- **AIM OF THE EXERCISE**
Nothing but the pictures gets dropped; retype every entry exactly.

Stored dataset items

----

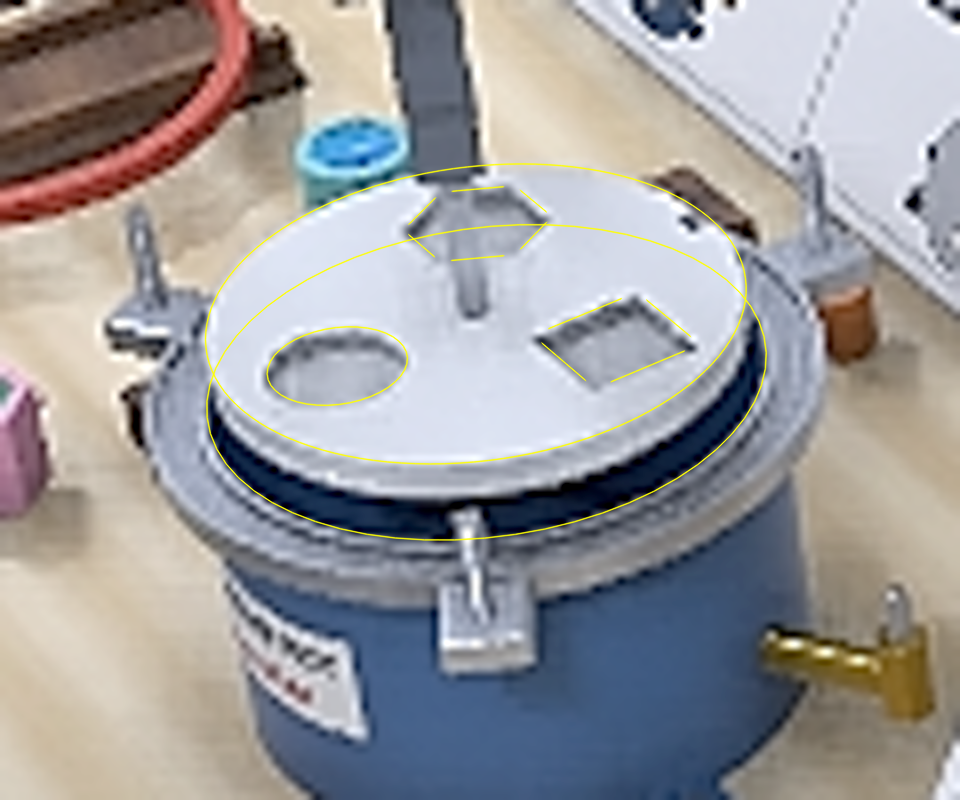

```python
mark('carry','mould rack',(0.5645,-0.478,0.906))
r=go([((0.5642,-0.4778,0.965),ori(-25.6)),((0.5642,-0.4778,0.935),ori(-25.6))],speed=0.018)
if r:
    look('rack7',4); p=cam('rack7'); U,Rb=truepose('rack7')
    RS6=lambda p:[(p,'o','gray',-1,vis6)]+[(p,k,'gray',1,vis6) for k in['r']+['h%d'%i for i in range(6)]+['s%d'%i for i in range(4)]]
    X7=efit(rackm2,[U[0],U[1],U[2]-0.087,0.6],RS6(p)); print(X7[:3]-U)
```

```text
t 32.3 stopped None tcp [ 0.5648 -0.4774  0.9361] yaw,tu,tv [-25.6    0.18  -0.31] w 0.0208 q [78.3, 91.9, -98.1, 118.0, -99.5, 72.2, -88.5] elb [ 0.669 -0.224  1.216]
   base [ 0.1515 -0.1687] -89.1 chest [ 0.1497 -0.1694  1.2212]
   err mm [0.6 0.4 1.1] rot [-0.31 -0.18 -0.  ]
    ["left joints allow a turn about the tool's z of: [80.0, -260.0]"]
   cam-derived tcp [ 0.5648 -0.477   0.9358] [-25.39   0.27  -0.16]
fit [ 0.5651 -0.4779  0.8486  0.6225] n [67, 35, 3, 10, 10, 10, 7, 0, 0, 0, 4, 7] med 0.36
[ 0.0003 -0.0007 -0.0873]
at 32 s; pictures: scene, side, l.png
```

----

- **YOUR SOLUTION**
```python
mark('carry','mould rack',(0.5645,-0.478,0.906))
r=go([((0.5642,-0.4778,0.965),ori(-25.6)),((0.5642,-0.4778,0.935),ori(-25.6))],speed=0.018)
if r:
    look('rack7',4); p=cam('rack7'); U,Rb=truepose('rack7')
    RS6=lambda p:[(p,'o','gray',-1,vis6)]+[(p,k,'gray',1,vis6) for k in['r']+['h%d'%i for i in range(6)]+['s%d'%i for i in range(4)]]
    X7=efit(rackm2,[U[0],U[1],U[2]-0.087,0.6],RS6(p)); print(X7[:3]-U)
```

```text
t 32.3 stopped None tcp [ 0.5648 -0.4774  0.9361] yaw,tu,tv [-25.6    0.18  -0.31] w 0.0208 q [78.3, 91.9, -98.1, 118.0, -99.5, 72.2, -88.5] elb [ 0.669 -0.224  1.216]
   base [ 0.1515 -0.1687] -89.1 chest [ 0.1497 -0.1694  1.2212]
   err mm [0.6 0.4 1.1] rot [-0.31 -0.18 -0.  ]
    ["left joints allow a turn about the tool's z of: [80.0, -260.0]"]
   cam-derived tcp [ 0.5648 -0.477   0.9358] [-25.39   0.27  -0.16]
fit [ 0.5651 -0.4779  0.8486  0.6225] n [67, 35, 3, 10, 10, 10, 7, 0, 0, 0, 4, 7] med 0.36
[ 0.0003 -0.0007 -0.0873]
at 32 s; pictures: scene, side, l.png
```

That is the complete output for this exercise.